Intervention de Alexis Jolly

Réunion du mercredi 25 octobre 2023 à 9h05
Commission des affaires étrangères

Photo issue du site de l'Assemblée nationale ou de WikipediaAlexis Jolly, rapporteur pour avis :

Il me revient aujourd'hui de vous présenter les crédits de la mission Défense qui figurent dans le projet de loi de finances pour 2024. Cette mission comporte quatre programmes : le programme 144 Environnement et prospective de la politique de défense, le programme 178 Préparation et emploi des forces, le programme 212 Soutien de la politique de la défense et le programme 146 Équipements des forces.

L'année 2024 sera la première année d'exécution de la nouvelle loi de programmation militaire qui porte sur la période 2024-2030 et, d'un point de vue strictement budgétaire, le PLF 2024, conformément à la trajectoire fixée par la LPM, prévoit une hausse de 3,3 milliards d'euros des crédits. Si cette loi engage une transformation réelle de nos forces armées, elle présente néanmoins encore des manques.
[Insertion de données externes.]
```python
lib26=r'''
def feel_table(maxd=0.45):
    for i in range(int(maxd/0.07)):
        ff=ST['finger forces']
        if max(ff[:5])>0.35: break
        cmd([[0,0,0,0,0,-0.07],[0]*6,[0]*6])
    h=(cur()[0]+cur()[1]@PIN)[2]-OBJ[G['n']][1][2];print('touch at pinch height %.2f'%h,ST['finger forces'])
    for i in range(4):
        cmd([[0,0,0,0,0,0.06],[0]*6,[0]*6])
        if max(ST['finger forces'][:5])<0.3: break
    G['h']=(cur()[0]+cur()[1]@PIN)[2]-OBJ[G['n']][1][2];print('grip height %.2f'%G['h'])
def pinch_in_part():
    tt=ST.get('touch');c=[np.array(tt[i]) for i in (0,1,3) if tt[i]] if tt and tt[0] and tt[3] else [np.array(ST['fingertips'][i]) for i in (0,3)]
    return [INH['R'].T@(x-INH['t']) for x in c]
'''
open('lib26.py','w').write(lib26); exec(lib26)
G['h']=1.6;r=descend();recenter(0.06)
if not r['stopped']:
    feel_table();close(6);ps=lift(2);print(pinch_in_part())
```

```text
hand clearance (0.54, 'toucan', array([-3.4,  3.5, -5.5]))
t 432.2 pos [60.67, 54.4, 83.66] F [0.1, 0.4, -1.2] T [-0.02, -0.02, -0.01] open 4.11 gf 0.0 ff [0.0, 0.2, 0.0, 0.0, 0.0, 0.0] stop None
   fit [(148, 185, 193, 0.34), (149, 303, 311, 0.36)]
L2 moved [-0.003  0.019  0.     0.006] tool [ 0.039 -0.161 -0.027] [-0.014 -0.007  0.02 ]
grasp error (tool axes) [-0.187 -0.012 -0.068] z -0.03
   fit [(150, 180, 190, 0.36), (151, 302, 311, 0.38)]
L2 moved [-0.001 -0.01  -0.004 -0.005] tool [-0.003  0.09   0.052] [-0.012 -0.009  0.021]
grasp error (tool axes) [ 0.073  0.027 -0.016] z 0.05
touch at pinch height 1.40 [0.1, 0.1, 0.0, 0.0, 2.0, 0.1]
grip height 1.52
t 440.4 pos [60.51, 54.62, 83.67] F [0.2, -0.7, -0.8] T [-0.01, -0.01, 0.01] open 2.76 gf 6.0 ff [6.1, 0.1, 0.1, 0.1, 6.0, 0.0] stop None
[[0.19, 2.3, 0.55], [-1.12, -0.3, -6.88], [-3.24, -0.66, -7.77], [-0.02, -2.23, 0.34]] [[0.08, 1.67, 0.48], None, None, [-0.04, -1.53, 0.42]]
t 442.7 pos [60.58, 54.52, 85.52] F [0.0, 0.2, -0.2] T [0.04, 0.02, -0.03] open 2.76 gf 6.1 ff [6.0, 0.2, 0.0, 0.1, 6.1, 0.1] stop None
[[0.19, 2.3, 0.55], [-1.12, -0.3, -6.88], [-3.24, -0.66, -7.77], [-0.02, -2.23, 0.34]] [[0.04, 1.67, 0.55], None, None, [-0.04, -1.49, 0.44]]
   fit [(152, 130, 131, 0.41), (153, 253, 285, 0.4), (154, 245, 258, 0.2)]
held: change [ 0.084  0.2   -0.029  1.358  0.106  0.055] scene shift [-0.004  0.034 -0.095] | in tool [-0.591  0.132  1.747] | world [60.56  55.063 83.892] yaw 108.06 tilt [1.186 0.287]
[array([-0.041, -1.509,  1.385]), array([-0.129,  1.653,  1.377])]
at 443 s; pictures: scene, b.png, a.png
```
Par exemple, de grands programmes, notamment le programme Synergie du contact renforcé par la polyvalence et l'infovalorisation (Scorpion), subissent des décalages par rapport au plan Ambition 2030, alors qu'ils sont très attendus par nos militaires. De même, les augmentations d'effectifs prévues restent insuffisantes. Nos forces armées ont été dépouillées pendant vingt ans et, au regard de ce constat, la LPM doit encore être consolidée pour mieux s'adapter aux besoins, dans un contexte de regain des tensions et compte tenu des enjeux de souveraineté et de capacité d'engagement de la France.

Les quatre programmes de la mission Défense sont fort heureusement en hausse mais des anomalies budgétaires persistent cette année encore. Ainsi, la dotation pour les frais de fonctionnement des opérations intérieures, dont Sentinelle, s'élève à seulement 30 millions d'euros. Cette enveloppe est très clairement sous-évaluée : d'une part, nos militaires voient leur engagement dans Sentinelle renforcé par l'accroissement de la menace terroriste ; d'autre part, ils devront également assurer la sécurité des Jeux olympiques et paralympiques de Paris en 2024. Se pose donc là un problème de sincérité budgétaire.

Je souhaite principalement évoquer deux programmes, à commencer par le programme 212 Soutien de la politique de la défense qui regroupe l'ensemble des dépenses de personnel du ministère. Ces crédits augmentent mais l'objectif de recrutement se limite seulement à 456 postes supplémentaires, contre 700 annoncés dans la LPM. Cet objectif paraît de surcroît peu réaliste au regard des difficultés rencontrées par le ministère pour recruter et fidéliser le personnel. Le ministère doit s'engager davantage pour rendre l'ensemble des carrières plus attractives, des militaires du rang aux officiers et des civils de catégorie C aux civils de catégorie A+. La base militaire de Varces, en Isère, que j'ai pu visiter, manque tout simplement de cuisiniers ; en effet, les salaires qu'elle propose ne peuvent concurrencer ceux du secteur privé. Cet exemple pourrait paraître anecdotique mais la situation pose de véritables problèmes au quotidien.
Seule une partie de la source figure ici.